İktidarın seçim meydanlarında verdiği sözleri tutmadığını, EYT’lileri, atama bekleyenleri yok saydığını, esnafın açlığa terk edildiğini ifade eden Sındır, “Öğretmenlere, iç güvenlik personeline, sağlık çalışanlarına, din görevlilerine vermiş olduğunuz 3600 ek gösterge sözleriniz havada kaldı. EYT’liler, 500 bine yakın kamu hizmeti gören 4b sözleşmeli memurlar haklarını, 600 bine yakın öğretmen ve yüzbinlerce mühendis, mimar ise atamalarını bekliyor. Pandemi nedeniyle kepenklerini, kontaklarını kapattırdığınız açlığa, yoksulluğa terk ettiğiniz esnaflarımız, kendilerine verilen kredilerden ve borç yapılandırmalarından daha öncelikli olarak kira, elektrik, su, SGK vb borçlarını karşılayabilecekleri doğrudan hibe desteğini bekliyorlar. Zira, 3.8 milyon KOBİ’nin bankalara olan kredi borçları 865 milyar liraya ulaştı ve yaklaşık 300 bine yakını borcunu ödeyemediği için bankaların takibine girdi. Yine pandemi nedeniyle uyguladığınız kısmi çalışma ödeneği ve ücretsiz izin ödemelerini ‘bütçe dışı bir kaynak olan’ İşsizlik Sigorta Fonu’na çullanarak işvereni destekleyen bir fona dönüştürdünüz. Çalışanları açlığa mahkum etmek yerine insanca yaşam için, en az açlık sınırının üzerinde, ücret garantisini işçilerin fonundan değil bütçe kaynaklarından vermelisiniz” dedi.
“BU GİDİŞLE YERLİ MALI HAFTA’MIZI YAKINDA KATAR’LILAR KUTLAMAYA BAŞLAYACAK!”

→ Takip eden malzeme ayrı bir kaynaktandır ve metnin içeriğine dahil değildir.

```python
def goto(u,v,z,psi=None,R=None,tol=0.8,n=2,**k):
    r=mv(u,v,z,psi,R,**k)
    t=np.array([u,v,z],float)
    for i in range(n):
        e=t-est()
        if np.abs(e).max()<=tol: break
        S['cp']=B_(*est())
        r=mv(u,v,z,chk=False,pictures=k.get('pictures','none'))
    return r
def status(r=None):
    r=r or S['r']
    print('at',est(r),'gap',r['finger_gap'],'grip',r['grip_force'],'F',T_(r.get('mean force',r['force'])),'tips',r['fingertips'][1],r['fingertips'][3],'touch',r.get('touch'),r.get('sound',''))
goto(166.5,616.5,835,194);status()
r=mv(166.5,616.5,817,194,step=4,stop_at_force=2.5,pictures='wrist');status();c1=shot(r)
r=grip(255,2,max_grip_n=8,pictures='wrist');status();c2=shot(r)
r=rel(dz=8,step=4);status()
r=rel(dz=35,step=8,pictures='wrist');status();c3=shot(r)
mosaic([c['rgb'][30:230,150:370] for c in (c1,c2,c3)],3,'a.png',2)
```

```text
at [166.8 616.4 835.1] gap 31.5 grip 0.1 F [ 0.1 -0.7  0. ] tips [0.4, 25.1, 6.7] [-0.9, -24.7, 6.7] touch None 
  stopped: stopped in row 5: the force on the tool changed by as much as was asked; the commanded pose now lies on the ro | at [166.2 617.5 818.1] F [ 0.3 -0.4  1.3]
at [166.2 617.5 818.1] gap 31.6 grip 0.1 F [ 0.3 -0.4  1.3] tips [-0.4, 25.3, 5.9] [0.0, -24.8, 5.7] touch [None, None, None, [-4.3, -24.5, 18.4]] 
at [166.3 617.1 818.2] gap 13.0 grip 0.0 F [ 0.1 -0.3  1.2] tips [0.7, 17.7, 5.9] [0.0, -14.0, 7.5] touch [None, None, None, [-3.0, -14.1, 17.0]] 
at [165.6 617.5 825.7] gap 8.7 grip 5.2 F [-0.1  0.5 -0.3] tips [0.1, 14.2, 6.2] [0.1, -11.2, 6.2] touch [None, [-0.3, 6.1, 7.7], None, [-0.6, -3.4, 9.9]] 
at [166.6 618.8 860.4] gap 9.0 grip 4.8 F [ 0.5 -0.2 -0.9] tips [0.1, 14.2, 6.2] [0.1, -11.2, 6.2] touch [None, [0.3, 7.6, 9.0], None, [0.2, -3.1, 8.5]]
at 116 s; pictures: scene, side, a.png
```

İktidarın yerli ve milli olan tüm kazanımları satma derdine düştüğünü söyleyen Sındır, iktidara ‘yeri malı haftası’ göndermesiyle yüklendi. Sındır, “Yerli Malı Türk’ün Malı Herkes Onu Kullanmalı, diyerek Yerli Malı Haftası’nı daha doğrusu ‘Tutum, Yatırım ve Türk Malları Haftası’nı on yıllardır kutlarız. Meğerse bugünkü iktidar ‘herkes onu kullanmalı’ sözünü yanlış anlamış olacak ki, yerli ve milli olan neyimiz varsa her şeyi satma derdine düşmüş. Herkes derken de bu ülke yurttaşlarından bahsediyoruz, Katar’lılardan değil. Yerli olan neyimiz varsa sattınız, henüz satamadığınız kalanları da Varlık Fonu adı altında toparlayıp yine bir bir satma telaşına düştünüz. Peki 177 milyar liralık bu Varlık Fonu denetlenebiliyor mu? Hayır! Sayıştay denetimine, ihale kanununa tabii mi? Hayır! Kanal İstanbul arazileri, Ataköy sahili, Antalya Limanı, Tank-Palet Fabrikası, Haliç, İstinye Park, şirketler, yalılar, bankalar, borsalar, hepsini Katar Katar sattınız, satmaya da devam ediyorsunuz. Bu gidişle Yerli Malı Hafta’mızı yakında Katar’lılar kutlamaya başlayacak. Zira bu iktidar döneminde bu haftanın ne ‘tutumlulukla’, ne ‘yatırımla’ ne de ‘yerlilikle’ hiçbir ilgisi kalmamıştır. Bu bütçede vatandaş yok, umut yok; bu bütçede israf var, bir elin parmakları ile sayılabilecek yandaş sermayenin kasaları var ve faiz lobilerinin istikbali var. Maalesef iktidarın, yoksulluğu ortadan kaldırmak, gelir adaletini sağlamak, üretimi ve istihdamı artırmak, işsizliğe son vermek, israfı önlemek veya en azından bunlar için belirli düzeylere ulaşabilmek, ekonomik büyümeyi sağlamak, dünyanın sayılı ülkeleri arasında olabilmek gibi bir derdi yok. Bu bütçeye onay vermiyoruz” dedi.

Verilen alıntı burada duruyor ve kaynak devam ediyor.